In the summer of 1912, word reached Robert Fiske Griggs that the apocalypse had arrived on Kodiak, an inhabited island off the coast of Alaska. The following year, Griggs, a botanist at the University of Ohio, led the first of several expeditions to the island, where he and a team glimpsed a disquieting sight: Kodiak was shrouded in a full foot of ash. And it wasn’t just the island. On the mainland on a formerly multi-peaked volcano called Mount Katmai, the soot-covered landscape was still venting noxious gas.
The environs of Mount Katmai had been home to a lush river valley. Griggs later wrote that on his surveying missions, he found that it “was full of hundreds, no, thousands — literally, tens of thousands — of smokes curling up. … Some were sending up columns of steam which rose a thousand feet before dissolving.” The site, which bubbled and hissed for decades, is still called the Valley of Ten Thousand Smokes.
Griggs and his fellow expeditioners were walking through the aftermath of the 20th century’s most prolific act of volcanism — a 60-hour frenzy that smothered much of the Pacific Northwest in onyx snow. Aerosols released by the eruption lingered for so long in the atmosphere that average temperatures in the Northern Hemisphere dropped by 1 degree Celsius for over a year.

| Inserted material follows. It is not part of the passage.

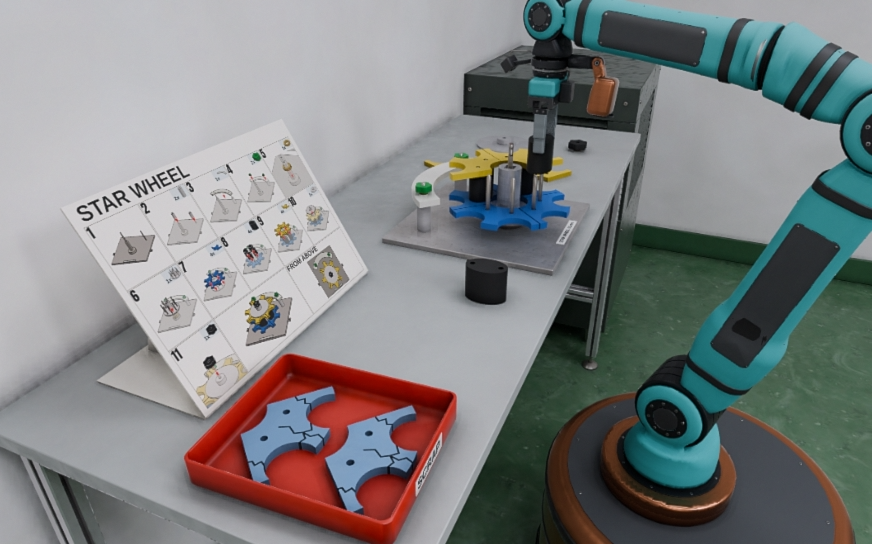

The eruption did more than cool the skies and scorch an entire network of valleys. It also collapsed two of the three peaks of Mount Katmai into a single pit 1 kilometer deep and 2.5 kilometers across. At the time, it seemed obvious what had happened: Katmai had unleashed most of its magma, and it had left a giant chasm in its wake.
But the truth isn’t always obvious. In the 1950s, detailed geologic mapping of Katmai and its surroundings by Garniss Curtis, a geologist at the University of California, Berkeley, revealed that the eruption had emerged not from the now-collapsed peaks of the volcano, but from an opening in Earth’s crust 10 kilometers to the west that had never been seen before.
After extensive fieldwork, scientists reached a conclusion: Two-thirds of Katmai had disappeared because this opening had stolen Katmai’s magma. The idea was controversial, because volcanoes were always thought to act independently, tapping their own supplies of molten, eruptible rock. But Katmai and the opening, dubbed Novarupta, offered the first real clue that volcanoes could be connected, or “coupled.”